«Já se sabe que, em Portugal, a memória é um luxo dispensável. Um ano é uma eternidade. E a actualidade vive exclusivamente do momento, da frase do dia, do acontecimento imediato, do último escândalo e da indignação fácil que tudo isto suscita. Nada de essencial sobrevive aos diversos tumultos do dia-a-dia. Uns meses mais tarde, depois de alguns inquéritos inúteis, qualquer destes casos bombásticos está morto e enterrado no sossego dos arquivos. A política, como tudo o resto, não tem passado. Nasce virgem, todos os dias, pronta a estrear um novo caminho, com novos objectivos que exigem novos anúncios e novas e esfusiantes promessas.
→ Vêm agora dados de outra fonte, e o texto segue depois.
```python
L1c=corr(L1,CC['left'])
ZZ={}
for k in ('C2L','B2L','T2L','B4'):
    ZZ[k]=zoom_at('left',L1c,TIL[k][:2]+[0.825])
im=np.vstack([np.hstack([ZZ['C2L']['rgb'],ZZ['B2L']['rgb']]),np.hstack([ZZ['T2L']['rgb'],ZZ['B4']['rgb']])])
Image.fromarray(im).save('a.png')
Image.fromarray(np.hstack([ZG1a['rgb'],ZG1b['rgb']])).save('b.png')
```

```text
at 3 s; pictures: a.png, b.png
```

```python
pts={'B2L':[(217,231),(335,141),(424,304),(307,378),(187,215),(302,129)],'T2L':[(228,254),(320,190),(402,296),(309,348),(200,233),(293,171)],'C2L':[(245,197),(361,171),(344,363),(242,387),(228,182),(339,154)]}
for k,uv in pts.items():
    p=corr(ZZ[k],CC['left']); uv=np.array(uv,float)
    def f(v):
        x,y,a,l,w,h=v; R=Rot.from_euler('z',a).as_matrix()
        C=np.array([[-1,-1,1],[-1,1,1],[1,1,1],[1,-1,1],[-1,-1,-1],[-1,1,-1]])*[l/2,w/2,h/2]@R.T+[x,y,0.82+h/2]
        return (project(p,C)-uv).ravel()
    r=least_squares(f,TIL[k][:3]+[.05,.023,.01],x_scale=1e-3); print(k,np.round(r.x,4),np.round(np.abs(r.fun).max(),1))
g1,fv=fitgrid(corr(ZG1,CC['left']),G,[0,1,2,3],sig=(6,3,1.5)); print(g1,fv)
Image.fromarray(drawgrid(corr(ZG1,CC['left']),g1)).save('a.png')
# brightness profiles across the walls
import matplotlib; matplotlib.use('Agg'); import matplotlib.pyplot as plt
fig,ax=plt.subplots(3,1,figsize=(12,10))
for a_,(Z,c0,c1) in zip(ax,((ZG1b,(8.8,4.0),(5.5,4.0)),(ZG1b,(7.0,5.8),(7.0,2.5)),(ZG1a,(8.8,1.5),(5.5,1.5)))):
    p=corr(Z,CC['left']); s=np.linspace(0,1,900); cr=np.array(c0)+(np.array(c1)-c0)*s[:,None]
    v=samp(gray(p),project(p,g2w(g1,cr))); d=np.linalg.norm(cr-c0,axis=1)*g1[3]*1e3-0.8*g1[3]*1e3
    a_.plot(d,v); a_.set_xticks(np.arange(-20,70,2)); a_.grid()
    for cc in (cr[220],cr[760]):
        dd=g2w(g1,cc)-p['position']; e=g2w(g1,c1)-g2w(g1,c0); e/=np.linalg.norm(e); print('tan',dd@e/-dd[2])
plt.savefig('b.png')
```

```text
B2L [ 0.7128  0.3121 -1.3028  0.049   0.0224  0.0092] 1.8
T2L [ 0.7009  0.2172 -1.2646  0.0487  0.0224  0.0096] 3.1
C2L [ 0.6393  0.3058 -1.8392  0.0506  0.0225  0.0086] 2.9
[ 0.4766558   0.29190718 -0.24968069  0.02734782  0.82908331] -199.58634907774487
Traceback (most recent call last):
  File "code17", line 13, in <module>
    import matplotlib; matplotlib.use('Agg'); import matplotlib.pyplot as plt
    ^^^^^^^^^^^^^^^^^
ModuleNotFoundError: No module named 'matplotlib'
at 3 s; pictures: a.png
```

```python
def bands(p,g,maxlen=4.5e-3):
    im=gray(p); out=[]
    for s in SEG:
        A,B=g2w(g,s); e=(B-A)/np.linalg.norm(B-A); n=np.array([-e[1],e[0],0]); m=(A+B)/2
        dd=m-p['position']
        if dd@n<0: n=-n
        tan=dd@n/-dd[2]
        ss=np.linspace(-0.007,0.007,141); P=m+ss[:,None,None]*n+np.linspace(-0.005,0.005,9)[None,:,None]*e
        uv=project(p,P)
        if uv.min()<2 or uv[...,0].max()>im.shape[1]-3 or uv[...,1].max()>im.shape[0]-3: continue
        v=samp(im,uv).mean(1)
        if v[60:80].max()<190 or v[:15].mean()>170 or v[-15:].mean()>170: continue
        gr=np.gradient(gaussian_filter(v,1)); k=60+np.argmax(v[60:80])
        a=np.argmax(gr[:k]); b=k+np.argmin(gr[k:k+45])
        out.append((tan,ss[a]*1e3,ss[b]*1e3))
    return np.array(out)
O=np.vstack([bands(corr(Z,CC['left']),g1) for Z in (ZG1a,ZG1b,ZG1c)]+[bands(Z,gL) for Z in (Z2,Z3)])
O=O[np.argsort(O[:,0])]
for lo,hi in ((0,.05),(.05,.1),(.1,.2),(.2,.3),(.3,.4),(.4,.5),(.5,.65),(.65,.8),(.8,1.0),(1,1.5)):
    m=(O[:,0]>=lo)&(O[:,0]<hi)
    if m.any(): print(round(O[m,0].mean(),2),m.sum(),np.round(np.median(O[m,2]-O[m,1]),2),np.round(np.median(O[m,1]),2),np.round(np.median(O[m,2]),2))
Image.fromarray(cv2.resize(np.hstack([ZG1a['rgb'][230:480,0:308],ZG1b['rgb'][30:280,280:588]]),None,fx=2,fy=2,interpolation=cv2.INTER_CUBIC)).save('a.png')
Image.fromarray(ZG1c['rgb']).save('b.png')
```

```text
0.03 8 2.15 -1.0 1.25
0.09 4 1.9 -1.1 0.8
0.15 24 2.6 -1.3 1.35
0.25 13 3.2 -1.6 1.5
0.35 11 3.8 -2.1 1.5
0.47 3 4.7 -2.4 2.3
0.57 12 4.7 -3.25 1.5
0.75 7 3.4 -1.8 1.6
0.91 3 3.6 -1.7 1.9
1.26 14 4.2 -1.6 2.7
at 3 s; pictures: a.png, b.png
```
Ainda esta semana, a propósito do QREN (Quadro de Referência Estratégico Nacional), apresentado com pompa e circunstância pelo primeiro-ministro, se viu, mais uma vez, como as velhas e estafadas promessas de sempre se transformam, com uma encenação apropriada, em novos e reluzentes anúncios sobre as prioridades do Governo e o futuro radioso da pátria.
(…)
O Governo insiste na racionalização dos recursos e na necessidade de diminuir a despesa pública, mas recusa-se a ver que, sem o acesso à qualidade, nem a quantidade se consegue manter. Ao fim de vinte e tal anos de fundos europeus e de anúncios sucessivamente ultrapassados, dá ideia que voltámos à estaca zero. E que já perdemos esta última oportunidade que agora supostamente se nos apresenta. A Finlândia do eng. Sócrates, como a Irlanda com que sonhou o eng. Guterres, são miragens, cada vez mais distantes. E quanto mais esta distância aumenta, mais a política de betão do prof. Cavaco Silva deixa de fazer qualquer sentido. Pelo caminho, e feitas as contas, temos, pelo menos, vinte e tal anos perdidos.»
Constança Cunha e Sá, no Público de 19.01.2007, aqui.